I remember vividly the comfort of my grandmother's lap.  She and my grandfather lived with us when I was growing up, and I basked in the warmth and security of their love.  It wasn't uncommon in those days for extended family to live together, although it was becoming less the norm than it had been a generation before.  By the time I was grown and raising children of my own, most of us set our course differently, buying houses of our own when we were young, and taking pride in our independence.  Our children's experiences with their grandparents depended on the amount of time and energy the grandparents were able to expend, as well as the physical distance involved, as families became more mobile and scattered.  It was not common for grandparents to share in the daily care of our children.   

As a stay-at-home mom, I was never forced to place my little ones into the care of babysitters or day care centers.  I was able to work from home in various part-time endeavors, so I could be there to capture all of the small moments of motherhood in my heart.  It was important to me that I be there to pass on values and provide comfort and solace to my children.  It was also my hope that my grandchildren would be fortunate enough to be home with their mothers.

That dream vanished, though, as the pace of life in our country, the increased cost of living, and the desire of women to chart a different course, meant that my grandchildren would need some type of child care during the day.  For the past eight years, I have provided that care for my three grandchildren.   

As I have walked this path, I have noticed that more and more grandparents are now walking this same path with me.  It seems each time I visit the grocery store, I see a grandma or grandpa shopping with preschoolers happily "helping."  Each year it seems there are more grandparents dropping off and picking up their precious ones at preschool, holding little hands on field trips, and attending the special parties and programs.  I see grandparents at the elementary school, signing out their older grandchildren at the end of the day.  One grandmother I know drives an hour each way a couple of times a week to provide care on the days her daughter works.  Often both grandmothers share in the care of their grandchildren -- alternating days and schedules to suit the needs of all.  Many of these grandparents are retired -- they could be travelling, spending time with friends,  playing golf, instead of rocking babies, washing hands and faces, and entertaining active children.  Many of them are still working themselves, and make huge efforts to arrange their own working schedule so that they can be available to fill in on the days when they are needed.  One 82-year old great-grandmother remains "on-call" to care for her granddaughter.  

What we are doing is a gift of love to both our grandchildren and our children.  We lighten the burdens of our children when they know that we will be there to keep things running smoothly each day, to provide loving care to their precious children, and to help them avoid the significant cost of child care.  Most importantly, we are providing our grandchildren with consistent love and security in today's world, which is fast-paced and often confusing to children.  We answer their questions, listen intently to their joys and worries, and provide that "comforting lap" that my own grandmother provided for me.  

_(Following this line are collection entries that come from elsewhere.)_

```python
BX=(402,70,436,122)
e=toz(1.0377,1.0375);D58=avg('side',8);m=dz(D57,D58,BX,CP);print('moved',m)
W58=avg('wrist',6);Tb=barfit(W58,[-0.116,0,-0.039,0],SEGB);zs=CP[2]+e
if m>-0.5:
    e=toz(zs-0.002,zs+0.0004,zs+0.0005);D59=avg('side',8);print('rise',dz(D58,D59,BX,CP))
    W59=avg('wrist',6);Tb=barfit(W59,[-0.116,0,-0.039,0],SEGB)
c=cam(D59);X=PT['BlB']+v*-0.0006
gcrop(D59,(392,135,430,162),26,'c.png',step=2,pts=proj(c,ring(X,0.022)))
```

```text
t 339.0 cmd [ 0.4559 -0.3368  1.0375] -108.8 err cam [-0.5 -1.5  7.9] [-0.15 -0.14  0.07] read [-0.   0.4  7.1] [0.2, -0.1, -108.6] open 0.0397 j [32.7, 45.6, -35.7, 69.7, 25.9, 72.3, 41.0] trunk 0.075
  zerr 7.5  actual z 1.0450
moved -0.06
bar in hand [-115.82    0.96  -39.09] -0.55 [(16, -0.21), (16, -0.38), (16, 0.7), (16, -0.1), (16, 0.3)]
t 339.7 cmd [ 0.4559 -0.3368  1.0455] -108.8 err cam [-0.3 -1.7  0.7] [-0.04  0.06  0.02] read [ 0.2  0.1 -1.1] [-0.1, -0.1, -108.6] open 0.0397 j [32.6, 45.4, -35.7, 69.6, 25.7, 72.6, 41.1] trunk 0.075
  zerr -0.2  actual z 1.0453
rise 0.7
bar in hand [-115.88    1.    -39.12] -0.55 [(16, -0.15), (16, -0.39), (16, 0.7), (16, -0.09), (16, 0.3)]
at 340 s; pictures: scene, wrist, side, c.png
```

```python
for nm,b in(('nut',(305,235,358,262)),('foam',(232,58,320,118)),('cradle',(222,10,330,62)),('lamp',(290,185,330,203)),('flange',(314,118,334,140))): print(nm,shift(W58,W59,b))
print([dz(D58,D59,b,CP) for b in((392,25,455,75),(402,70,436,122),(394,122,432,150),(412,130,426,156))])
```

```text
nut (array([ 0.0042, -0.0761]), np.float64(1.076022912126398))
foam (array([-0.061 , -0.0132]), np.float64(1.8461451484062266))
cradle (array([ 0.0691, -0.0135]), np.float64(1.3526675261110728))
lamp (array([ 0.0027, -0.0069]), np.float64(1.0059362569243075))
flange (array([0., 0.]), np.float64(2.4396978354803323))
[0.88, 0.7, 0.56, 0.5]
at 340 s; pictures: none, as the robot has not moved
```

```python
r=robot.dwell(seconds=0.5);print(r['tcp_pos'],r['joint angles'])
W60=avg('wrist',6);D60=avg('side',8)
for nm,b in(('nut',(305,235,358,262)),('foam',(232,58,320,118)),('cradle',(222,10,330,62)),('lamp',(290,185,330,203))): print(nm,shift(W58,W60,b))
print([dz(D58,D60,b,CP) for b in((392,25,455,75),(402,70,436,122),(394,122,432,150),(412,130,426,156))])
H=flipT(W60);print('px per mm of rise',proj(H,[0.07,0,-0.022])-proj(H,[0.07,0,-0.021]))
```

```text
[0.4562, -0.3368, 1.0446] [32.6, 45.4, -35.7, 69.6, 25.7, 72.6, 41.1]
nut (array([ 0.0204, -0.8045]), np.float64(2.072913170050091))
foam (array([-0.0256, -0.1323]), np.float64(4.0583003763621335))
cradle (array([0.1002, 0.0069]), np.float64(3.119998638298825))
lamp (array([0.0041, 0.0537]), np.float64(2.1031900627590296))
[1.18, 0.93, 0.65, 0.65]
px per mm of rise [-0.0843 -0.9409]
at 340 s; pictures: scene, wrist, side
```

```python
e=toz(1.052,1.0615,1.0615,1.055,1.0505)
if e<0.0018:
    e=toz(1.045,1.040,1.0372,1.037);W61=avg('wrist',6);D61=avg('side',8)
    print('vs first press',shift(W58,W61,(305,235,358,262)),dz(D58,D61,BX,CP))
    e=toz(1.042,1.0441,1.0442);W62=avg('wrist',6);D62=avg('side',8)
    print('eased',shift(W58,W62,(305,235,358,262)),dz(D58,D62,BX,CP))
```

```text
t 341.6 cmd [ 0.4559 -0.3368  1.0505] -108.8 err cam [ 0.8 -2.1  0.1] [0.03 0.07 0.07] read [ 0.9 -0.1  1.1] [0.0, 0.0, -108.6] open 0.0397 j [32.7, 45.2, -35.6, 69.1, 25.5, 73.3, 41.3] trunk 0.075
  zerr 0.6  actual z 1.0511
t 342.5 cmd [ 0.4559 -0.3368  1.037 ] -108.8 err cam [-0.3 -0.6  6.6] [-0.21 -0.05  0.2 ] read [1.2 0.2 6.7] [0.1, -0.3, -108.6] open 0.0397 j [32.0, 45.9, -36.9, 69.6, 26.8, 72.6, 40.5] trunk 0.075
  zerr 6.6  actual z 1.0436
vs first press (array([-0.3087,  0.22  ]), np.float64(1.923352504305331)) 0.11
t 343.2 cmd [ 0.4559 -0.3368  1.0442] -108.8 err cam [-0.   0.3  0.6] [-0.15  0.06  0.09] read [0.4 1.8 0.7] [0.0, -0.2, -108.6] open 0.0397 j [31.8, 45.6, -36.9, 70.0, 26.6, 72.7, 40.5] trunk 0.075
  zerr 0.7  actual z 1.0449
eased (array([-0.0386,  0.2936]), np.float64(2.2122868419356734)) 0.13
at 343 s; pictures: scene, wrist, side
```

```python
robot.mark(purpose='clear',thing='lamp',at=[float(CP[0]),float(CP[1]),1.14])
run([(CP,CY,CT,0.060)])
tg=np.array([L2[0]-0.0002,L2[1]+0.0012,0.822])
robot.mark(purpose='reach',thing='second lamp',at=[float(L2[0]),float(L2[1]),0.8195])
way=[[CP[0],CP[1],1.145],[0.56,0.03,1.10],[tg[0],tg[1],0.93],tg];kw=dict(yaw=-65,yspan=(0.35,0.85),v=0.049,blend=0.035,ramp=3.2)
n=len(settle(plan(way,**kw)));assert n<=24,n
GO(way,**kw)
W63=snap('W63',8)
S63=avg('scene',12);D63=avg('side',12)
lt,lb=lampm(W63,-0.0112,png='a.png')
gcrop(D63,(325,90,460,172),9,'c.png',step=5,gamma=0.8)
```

To cite an example, one day a week, I wait with one of my granddaughter's preschool classmates as his grandmother rushes from her job to pick him up.  I hold his hand, and my little Emma chatters away to him, and he stands there quietly.  As soon as his grandma comes into view, I feel the tenseness vanish from his hand, and his face relaxes -- when she reaches out for him, he suddenly starts chattering away to her.  She is there; he is secure; he is loved.  What greater gift could we grandparents possibly provide.   

Monday, October 12, 2015

Owned by a House

We all carry our childhoods with us in one form or another, either as baggage that weighs us down or as wings that encourage us to expect happiness and success in our lives.  My family was fairly poor when I was young.  That wasn't uncommon in the rural community in which we lived; however, we didn't own our home, so I vividly remember the fear of being evicted from our little house each time our lease was up.  Would our landlady decide to sell the house, or would we be safely at home for another year?  How I loved that little house; I was happy there, with its cozy rooms and large yard, surrounded by fields.  I did envy my friends who lived in houses their parents owned; they never knew the uncertainty of whether they would stay or go, as I did.  And then, as I entered my teens, we were forced to leave.  My parents were able to buy a house then, but I was very unhappy there, uprooted from the home I loved and distanced from my best friend.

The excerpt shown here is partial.